E está funcionando. Dezenas de famílias já visitam diariamente este restaurante localizado no coração da cidade onde os homens são apenas responsáveis pela segurança, e onde outras funções, exceto a de chef de cozinha, são desempenhados por mulheres.

Durante um ano as trabalhadoras serão também aprendizes que se capacitarão em questões como gestão de negócios, hotelaria ou serviços gastronômicos e se graduarão com a ideia de começar elas mesmas um negócio onde a AWSDC possa ajudar.

"Podem abrir seu próprio restaurante, não importa se grande ou pequeno, ou mesmo uma cafeteria", disse a promotora.

Os benefícios do restaurante também chegam aos bolsos das funcionárias, sobreviventes da violência e das dificuldades que passaram, algumas delas sem família e todas na luta para continuar sua vida após o trauma.

Aryan tem 23 anos e é mãe de três crianças de entre um e quatro anos. Foi vítima de violência em seu lar e se separou do marido há um ano.

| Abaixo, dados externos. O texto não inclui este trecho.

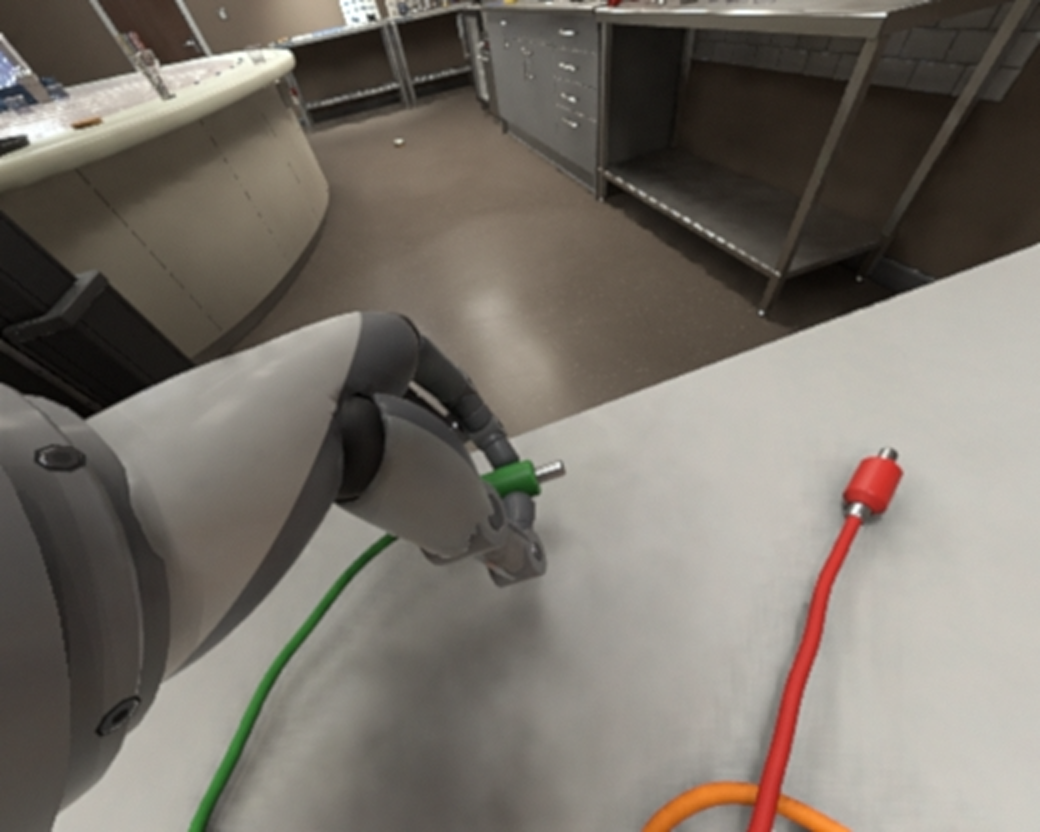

Buscou refúgio em um abrigo da ONG e hoje é uma garçonete no restaurante, mas, apesar dos 15 anos de progressos para a mulher, após a queda do regime talibã em 2001, a conservadora sociedade afegã segue considerando um tabu que as mulheres trabalhem fora ou tenham seu próprio negócio.

"Sofri muito, minha família não me deixava trabalhar, venho aqui na busca de refúgio, meu único objetivo é agora permanecer firme e ter meu próprio negócio para alimentar meus três filhos", afirmou Aryan, sem esconder a expressão de tristeza.

"Como membros da sociedade, quero cuidar dos meus filhos, quero ter outra vez minha própria vida e minha própria identidade", completou.

Humaira Kohzad diz que é tempo de mudar e que as mulheres devem brigar para ter sua própria identidade.

"Por quanto tempo ainda as mulheres devem ser identificadas através da identidade de seu marido, de seu pai?", se perguntou, olhando para a parede laranja. Nela, entre os rostos das primeiras-damas, aparece uma mulher com burca.

"Você conhece esta mulher?", pergunta, e sem esperar, já responde "é a mulher do mulá Omar", esposa do falecido líder dos talibãs.

Ela explicou que todos os afegãos sabem dos reis do Afeganistão, mas quase não conhecem as mulheres que viviam com eles e por isso trataram de retratá-las no tempo em que viveram.

E a mulher com burca reflete o governo dos talibãs, quando todas foram obrigadas a usar aquela roupa e estarem sempre acompanhadas por um homem quando saíam de casa, disse.